Insomma, riempita a metà – sedici milioni di metri cubi – la cassa di espansione non ha garantito “la più efficace riduzione dei colmi d’acqua”, come avrebbe voluto il Commissario Errani e sembra inconcepibile che un’opera pubblica di quell’impegno finanziario (è calcolata una spesa fin qui di oltre trenta milioni di euro), la cui esecuzione si è protratta per oltre quarant’anni, non abbia avuto il collaudo.
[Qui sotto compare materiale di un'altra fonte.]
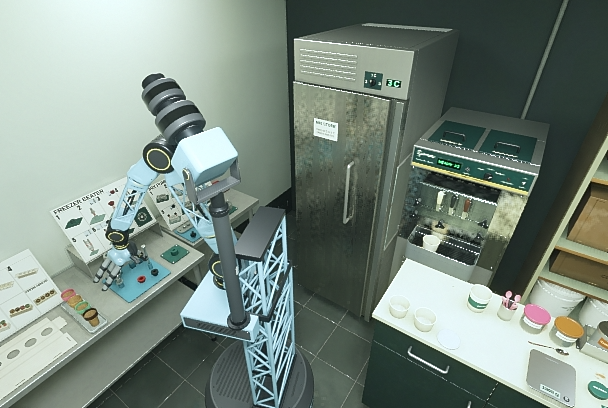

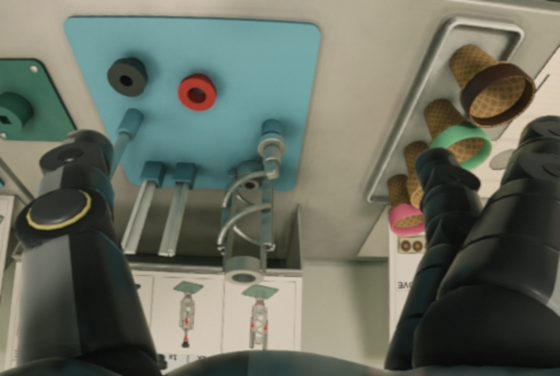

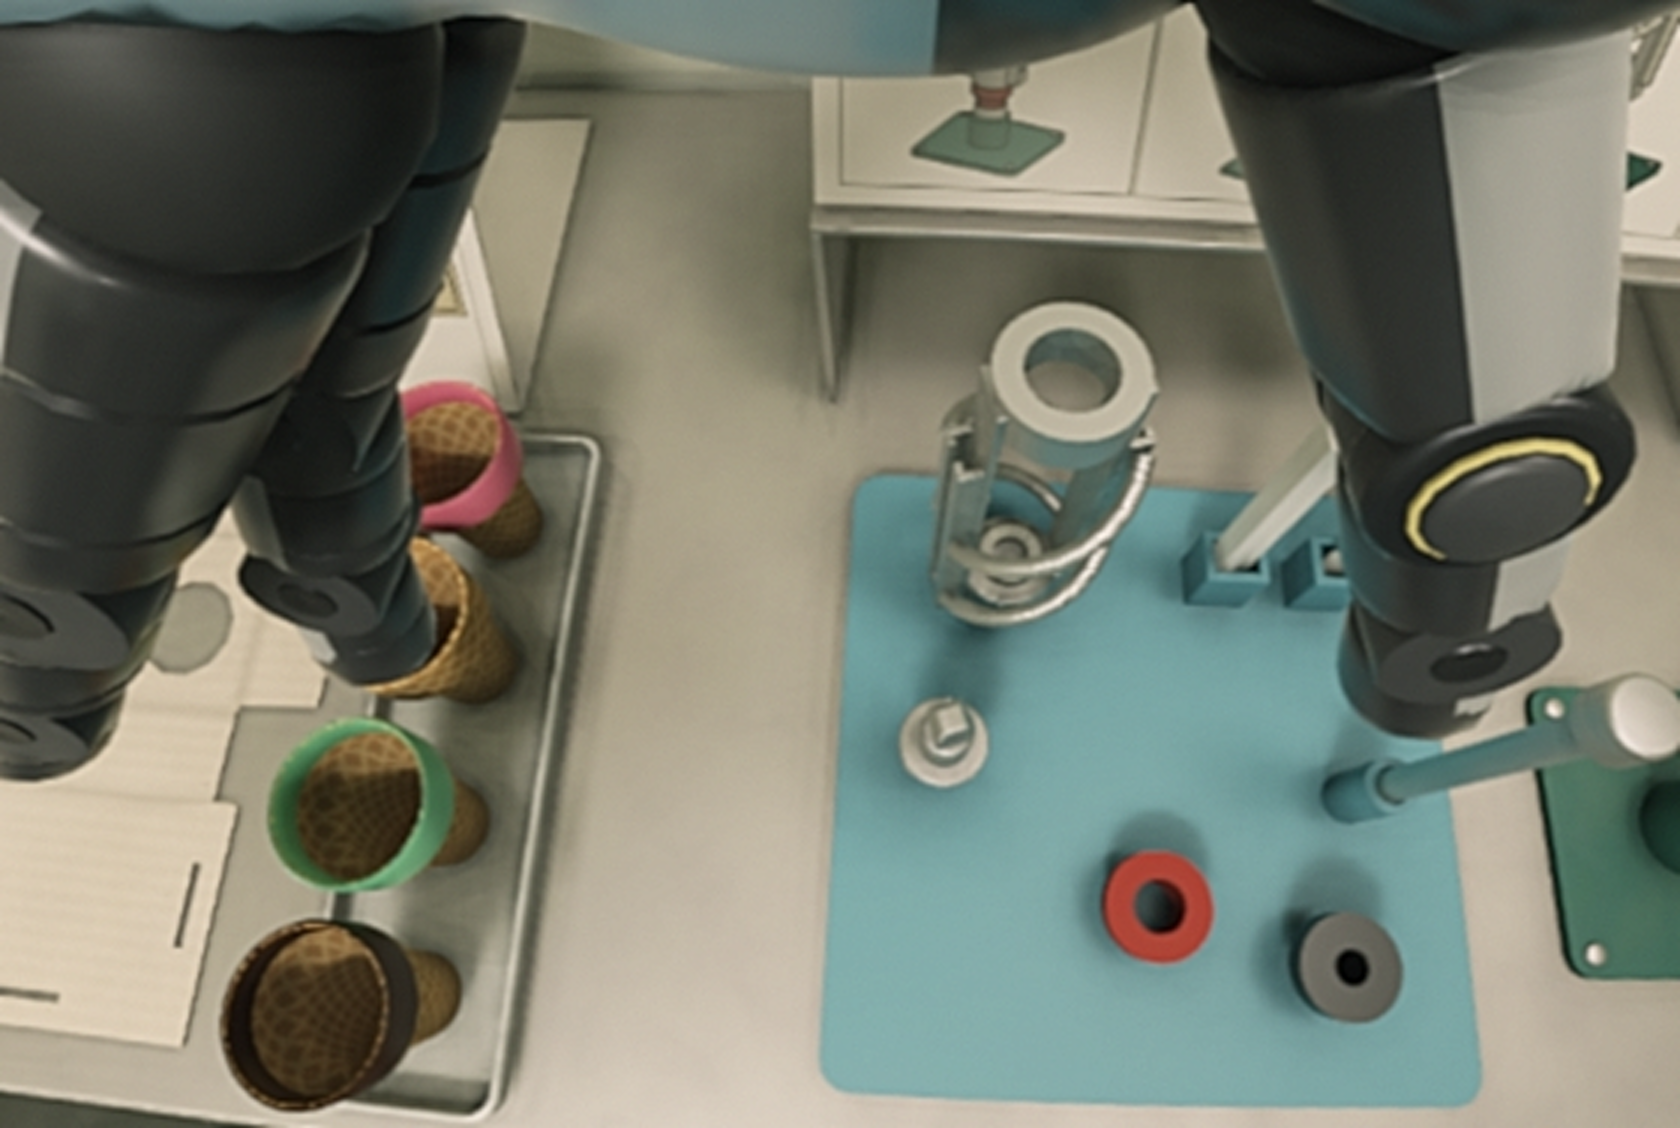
Sicché neppure arbitrario è il sospetto che non sia collaudabile, perché non risponde alla vigente disciplina tecnica delle grandi dighe, come lasciano intendere le dichiarazioni del tecnico dell’AIPO (l’ente interregionale attuatore degli interventi) sentito sul luogo nel corso del servizio televisivo del 7 dicembre di Teleradiocittà: le operazioni di collaudo debbono affrontare una “difficoltà aggiuntiva” perché “l’opera è soggetta agli stessi controlli di un’opera progettata oggi”.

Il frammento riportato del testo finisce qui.